LA CRÓNICA COMO ANTÍDOTO/No. 187


 

Silencio en Tlatelolco

Primer premio

Jonathan Jesús García Palma

 


Jorge llegó a las siete a la escuela secundaria en la que estudiaba desde hacía casi tres años. Era una mañana de viernes y todo indicaba que sería un día completamente soleado. Por eso, aquel adolescente de quince años había decidido no llevar su chamarra de la suerte. Las puertas ya estaban abiertas y el conserje lo recibió, como era su costumbre, con una sonrisa y un apretón de manos. “¿Qué pasó, mi estimado Jorge? A darle con todo y a echarle muchas ganas”, dijo don Miguel, hombre ya mayor pero que aún se hacía cargo del plantel escolar. El estudiante le respondió con una sonrisa, un cálido saludo y su agradecimiento.

Después de la bienvenida, el muchacho se dirigió al salón de clases y encontró a algunos de sus compañeros platicando, como era usual antes de iniciar las actividades. Por un momento los miró con la intención de hablarles, pero se contuvo; después pronunció un escueto “Hola”. No recibió respuesta. Luego de tomar asiento, volteó hacia la entrada del aula y vio llegar a Emma y a Roberto, sus amigos, quienes se presentaban tomados de la mano pues recién comenzaban a salir como novios. El rostro de Jorge se entristeció un poco, situación que Emma percibió.

“Ya te va a tocar, ya verás. Pero cambia esa cara, porque si no lo haces ninguna chava te va a pelar en la escuela”, dijo ella mientras le daba una palmada en la espalda. Unos segundos después, Roberto y Jorge chocaron las manos y luego el profesor de Matemáticas, primera clase del día, inició la jornada escolar. En ese preciso momento también llegaron Ricardo, Manuel y Osvaldo, tarde como siempre, y empujando a quien se encontrara en su camino.

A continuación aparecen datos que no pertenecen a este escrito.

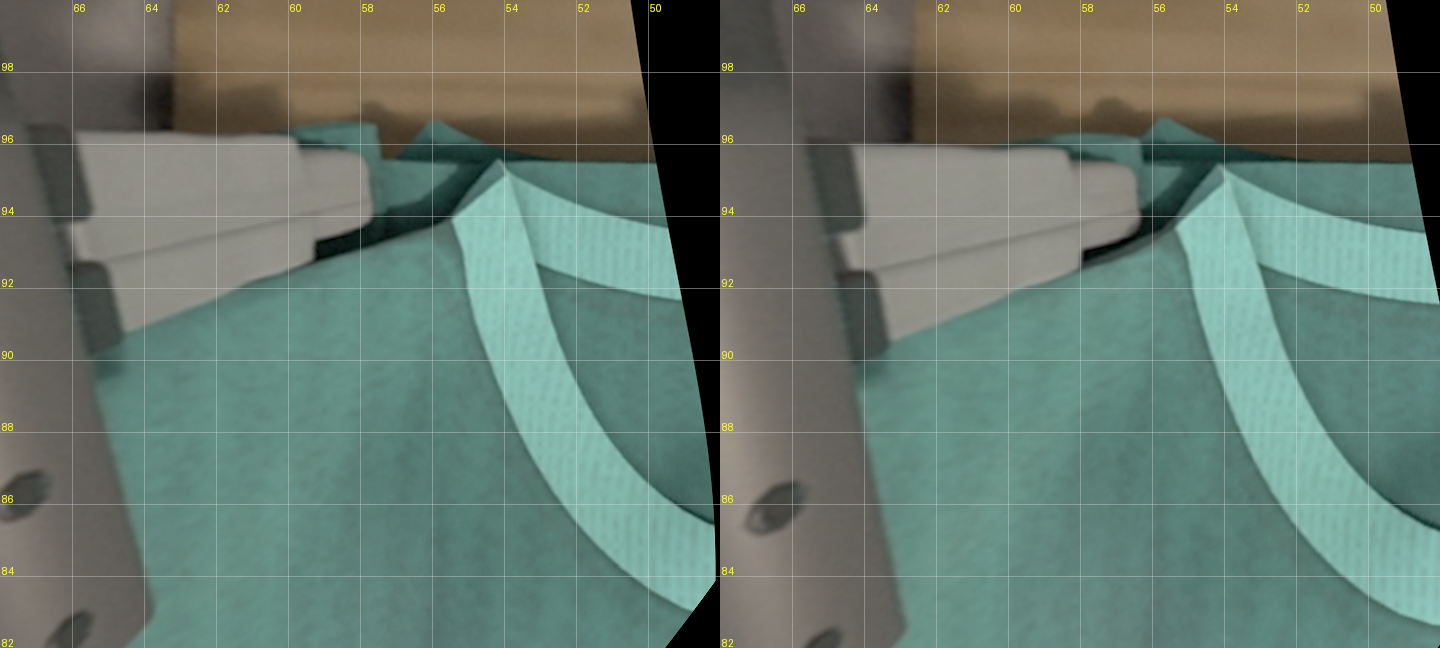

Antes de comenzar, el maestro decidió recoger las tareas de acuerdo al orden de la lista de asistencia. Como se trataba de unos cuantos problemas, optó por revisar cada trabajo y calificarlo de inmediato. Su atención se distrajo. Aprovechando la oportunidad, Ricardo se levantó de su banca y golpeó el hombro de Jorge con el puño cerrado. Después le preguntó si había traído la tarea que le había encargado. “¿Cuál tarea?”, dijo el alumno. “No te hagas pendejo, te dije que te tocaba hacer mi tarea del día de hoy, así que dámela”, repuso Ricardo en voz baja, casi al oído.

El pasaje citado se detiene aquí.